While members of the Bar benefit from local court programs that may assign mediators, often serving as volunteers, advocates and their clients often have cases that merit more control over the mediation process. In such cases, the parties may elect to choose their mediator.
With several sources for professional mediators, the advocate often struggles with criteria for mediator selection. Selection criteria are all too often limited to mediation experience and settlement rate. If you are in the market for a mediator, your mediator selection process may benefit if you consider the following additional criteria:
Subject Matter: Do you want an expert, or an expert mediator?
While many parties initially seek a mediator with expertise in the subject matter of the mediation, they often learn that there may be more value in a mediator who possesses highly developed mediation skills. This is a balance which each advocate and client should consider carefully. Mediation skills require experience and time to develop. A skilled mediator is usually a “quick study” of subject matter who is able to learn enough from pre-mediation statements to be able to understand the nomenclature and converse in the subject matter. Many advocates agree that, while subject matter expertise may not be essential for a mediator, some familiarity with the issues tends to lend efficiency to the process.
References: Are you getting the real picture?
Most advocates ask potential mediators for a list of references. The mediator typically provides names of counsel for whom the mediation process worked well and who will be most likely to provide positive references.
An alternative is to ask the mediator for the names of the counsel who participated in the mediator’s last five mediations. You will learn not only whether some counsel had negative experiences with the mediator, but also, by looking at the length of time the cases span, be able to determine how active the mediator’s practice really is.
Training: Is your mediator a trainee or a trainer?
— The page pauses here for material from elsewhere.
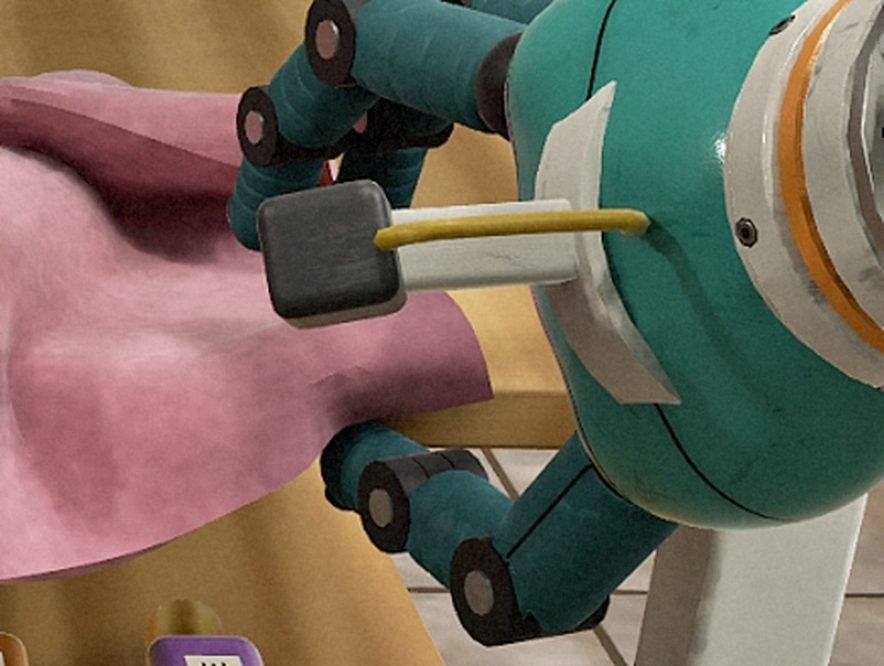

Since there are few official standards for mediators, a mediator may have been trained for as few as two days. A course of even five days may not be sufficient to develop effective mediation skills. When interviewing a professional mediator, it is often useful to ask not only about the training they received, but also how much training they conduct. The challenge of teaching is often a greater learning experience than training received.
Philosophy: Facilitative, Evaluative or Transformative?
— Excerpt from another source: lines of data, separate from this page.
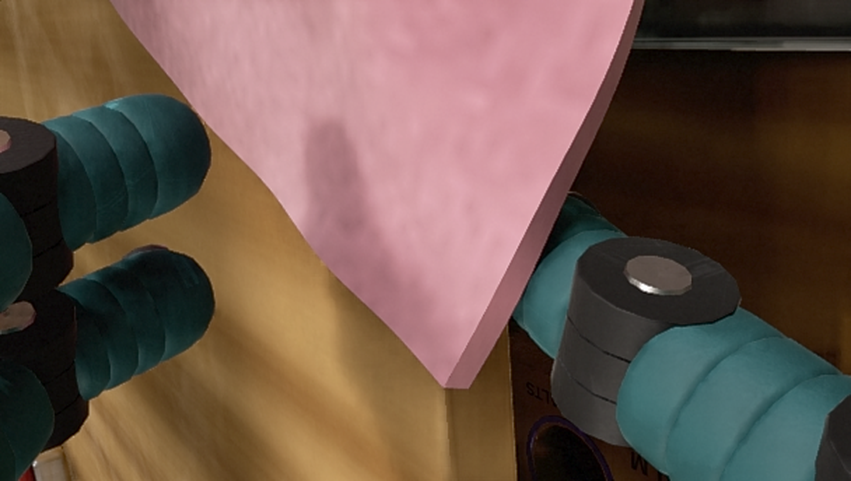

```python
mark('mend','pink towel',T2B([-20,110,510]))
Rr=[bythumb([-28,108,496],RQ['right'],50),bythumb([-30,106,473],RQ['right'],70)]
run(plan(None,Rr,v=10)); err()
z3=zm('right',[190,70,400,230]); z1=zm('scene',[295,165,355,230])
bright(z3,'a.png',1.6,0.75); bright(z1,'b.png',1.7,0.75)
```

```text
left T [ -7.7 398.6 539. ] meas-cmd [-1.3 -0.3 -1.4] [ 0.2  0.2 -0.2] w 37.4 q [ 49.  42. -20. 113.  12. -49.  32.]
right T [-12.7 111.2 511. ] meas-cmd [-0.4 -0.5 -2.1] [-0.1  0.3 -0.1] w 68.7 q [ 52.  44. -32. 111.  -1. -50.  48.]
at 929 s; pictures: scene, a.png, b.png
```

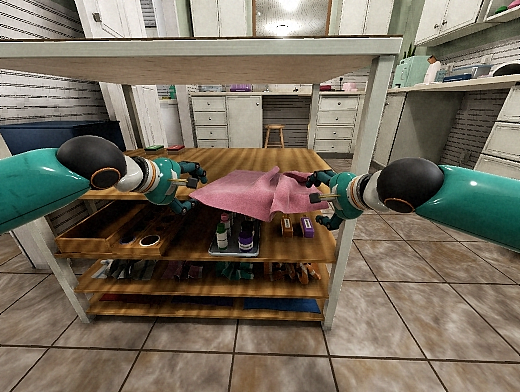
Does your prospective mediator believe that the “playing field” needs to be leveled by asking parties to share information that one party might otherwise prefer be kept confidential, such as alternative case theories or case law which may help one party? Does your mediator believe that it is constructive to share their opinion? Do they understand what happens after their opinion has been shared? Has your mediator been trained in transformative mediation, a process that attempts to strengthen parties’ relationships, or in facilitative mediation, where the mediator serves as a catalyst to the negotiation process?
Credibility: Mediators don’t settle cases, parties do.
A mediator’s ability to quickly establish credibility with a wide variety of parties is critical. Experience and early research seem to indicate that the only reliable preliminary indicator of the success of mediation is the parties’ judgment early in the mediation process as to the mediator’s capability. Do prior counsel report that the mediator was able to establish credibility with the parties early in the process? Was the mediator able to handle difficult clients – even where attorney-client relationships had eroded? Remember: while many mediators take credit for resolving cases – i.e. their “settlement rate” – mediators don’t settle cases, parties do. If your prospective mediator is promoting their settlement rate, might they not have established a personal interest in the outcome of your case?
Confidentiality: Do they quash subpoenas?
To what extend does the mediator protect confidentiality? What will your mediator do if subpoenaed by your client, your client’s next attorney, or the other side? Have they had experience with these issues? Will the mediator breach confidentiality where they feel they have a moral or ethical obligation to do so? Will they reveal to you in advance what those thresholds are? Will they furnish you with all ethical codes to which they subscribe? What will they do when their ethical code conflicts with their ethical obligations as an attorney?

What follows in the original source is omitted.